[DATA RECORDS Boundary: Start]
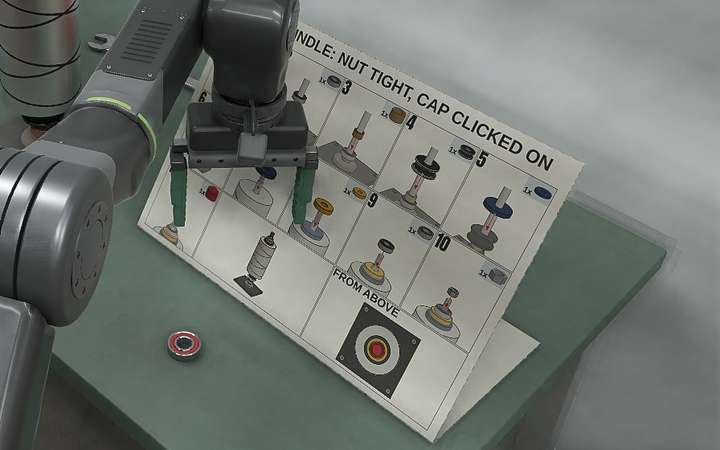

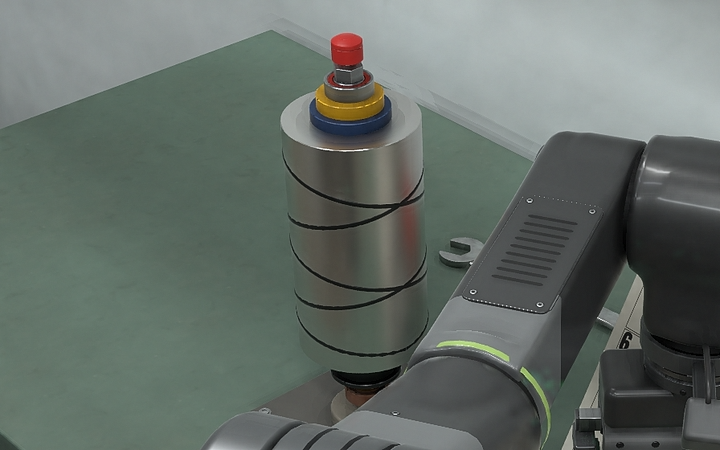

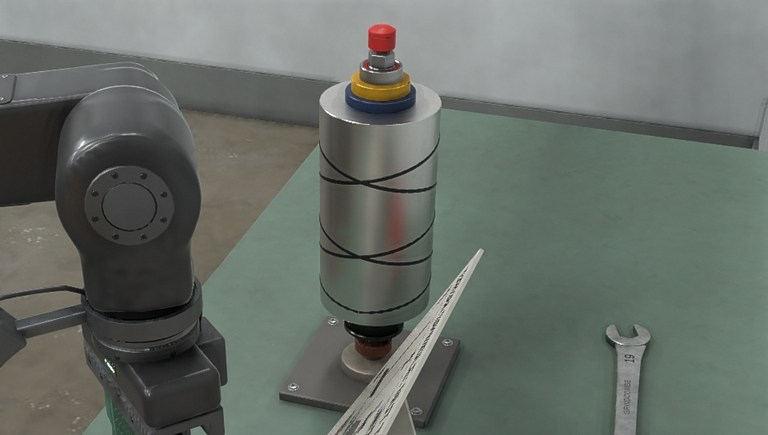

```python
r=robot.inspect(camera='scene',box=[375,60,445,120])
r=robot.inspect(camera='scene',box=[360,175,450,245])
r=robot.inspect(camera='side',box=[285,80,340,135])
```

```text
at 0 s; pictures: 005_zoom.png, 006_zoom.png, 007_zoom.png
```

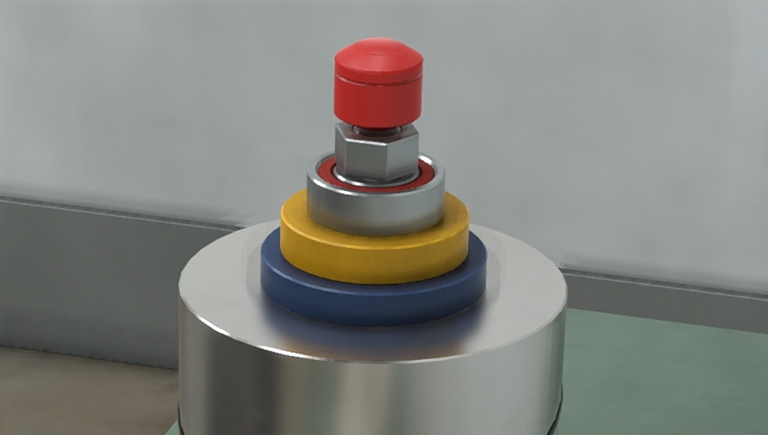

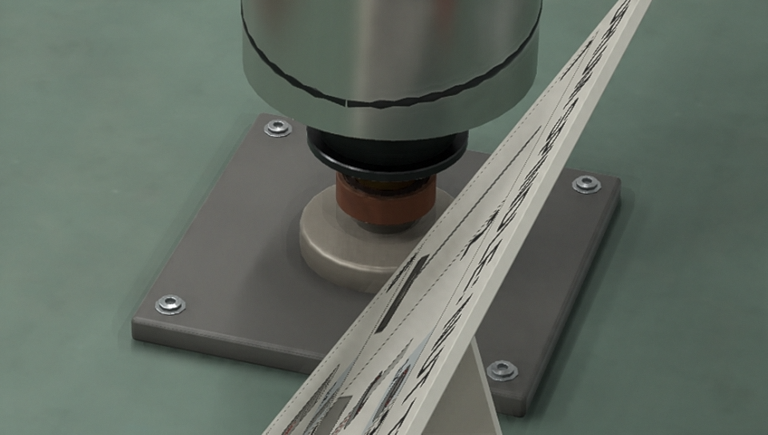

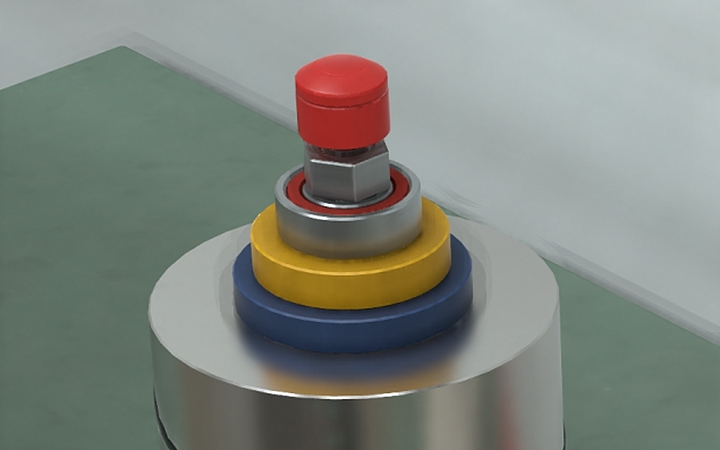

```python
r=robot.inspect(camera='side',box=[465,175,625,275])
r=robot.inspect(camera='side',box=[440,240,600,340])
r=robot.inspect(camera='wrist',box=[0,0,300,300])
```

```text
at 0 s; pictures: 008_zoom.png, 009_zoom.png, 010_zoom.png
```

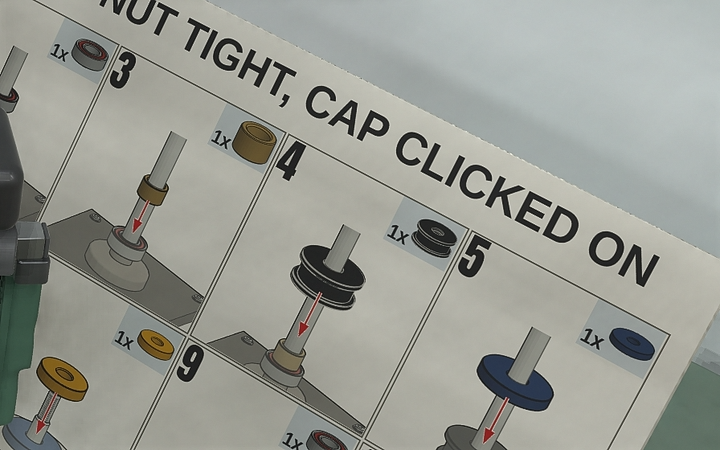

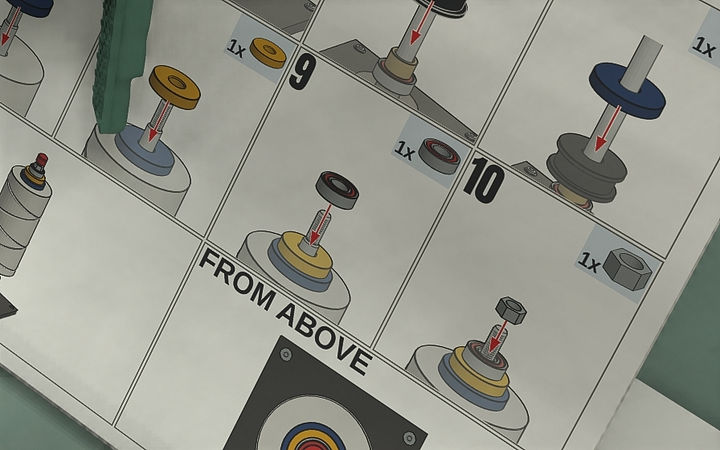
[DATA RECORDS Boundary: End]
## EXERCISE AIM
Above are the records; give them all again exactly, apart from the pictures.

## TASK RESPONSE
```python
r=robot.inspect(camera='scene',box=[375,60,445,120])
r=robot.inspect(camera='scene',box=[360,175,450,245])
r=robot.inspect(camera='side',box=[285,80,340,135])
```

```text
at 0 s; pictures: 005_zoom.png, 006_zoom.png, 007_zoom.png
```




```python
r=robot.inspect(camera='side',box=[465,175,625,275])
r=robot.inspect(camera='side',box=[440,240,600,340])
r=robot.inspect(camera='wrist',box=[0,0,300,300])
```

```text
at 0 s; pictures: 008_zoom.png, 009_zoom.png, 010_zoom.png
```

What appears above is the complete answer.